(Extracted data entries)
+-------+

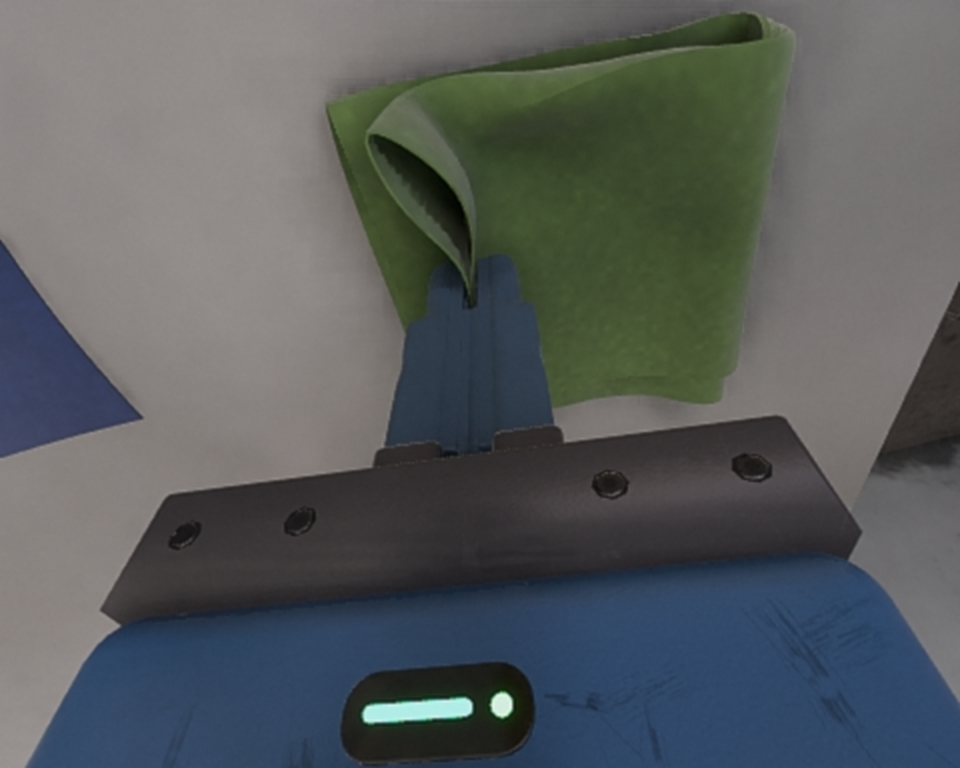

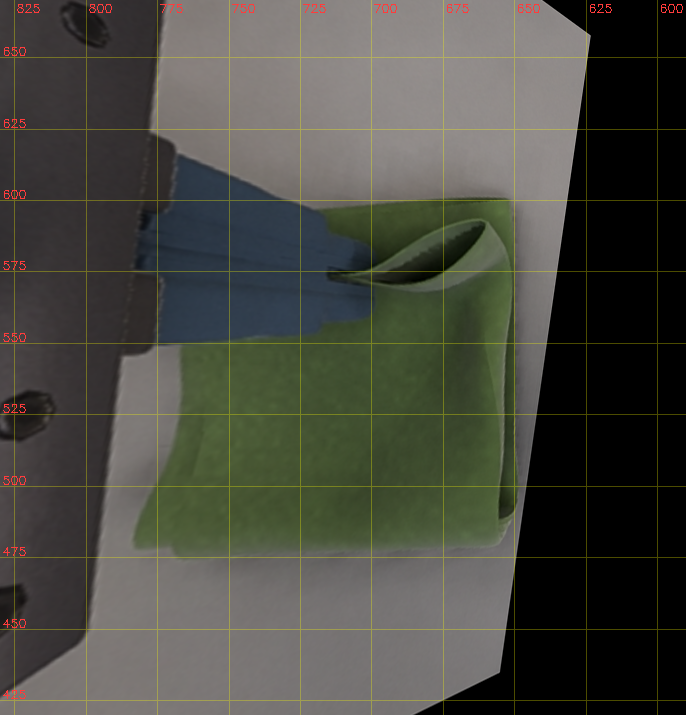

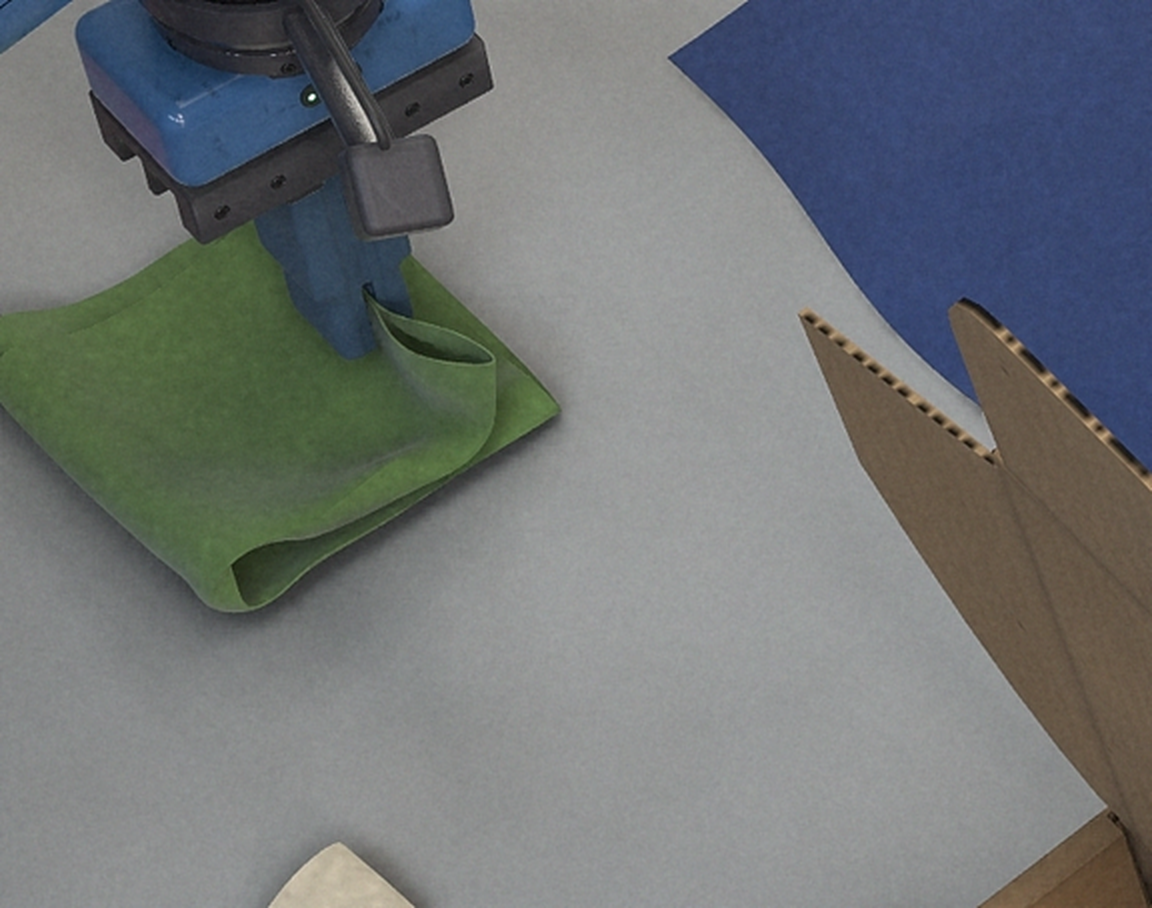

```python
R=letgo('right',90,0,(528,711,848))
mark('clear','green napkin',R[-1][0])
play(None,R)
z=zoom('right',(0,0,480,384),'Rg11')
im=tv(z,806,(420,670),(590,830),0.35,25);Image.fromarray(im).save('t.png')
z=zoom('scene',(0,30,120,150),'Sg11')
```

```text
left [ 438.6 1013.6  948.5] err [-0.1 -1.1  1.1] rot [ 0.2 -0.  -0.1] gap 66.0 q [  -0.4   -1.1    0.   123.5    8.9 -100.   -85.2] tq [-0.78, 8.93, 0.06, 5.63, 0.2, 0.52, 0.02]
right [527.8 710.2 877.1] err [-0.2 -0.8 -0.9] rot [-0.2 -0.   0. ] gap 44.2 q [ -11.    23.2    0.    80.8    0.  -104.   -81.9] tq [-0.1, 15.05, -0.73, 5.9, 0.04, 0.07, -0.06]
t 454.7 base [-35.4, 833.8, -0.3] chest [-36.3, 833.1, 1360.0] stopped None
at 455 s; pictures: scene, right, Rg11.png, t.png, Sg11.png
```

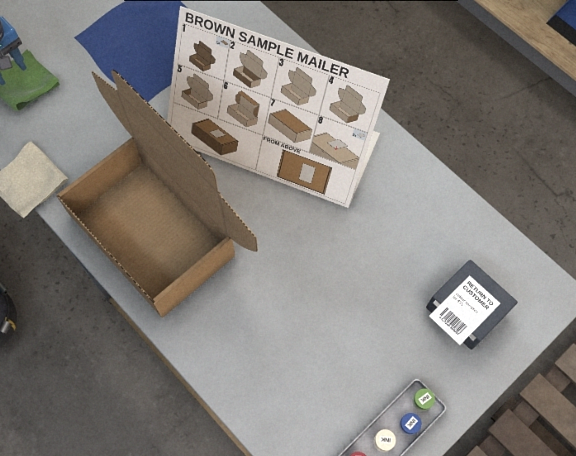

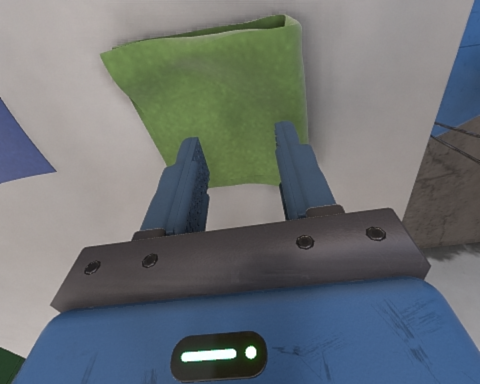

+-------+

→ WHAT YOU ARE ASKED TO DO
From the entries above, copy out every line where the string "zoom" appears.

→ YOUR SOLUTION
z=zoom('right',(0,0,480,384),'Rg11')
z=zoom('scene',(0,30,120,150),'Sg11')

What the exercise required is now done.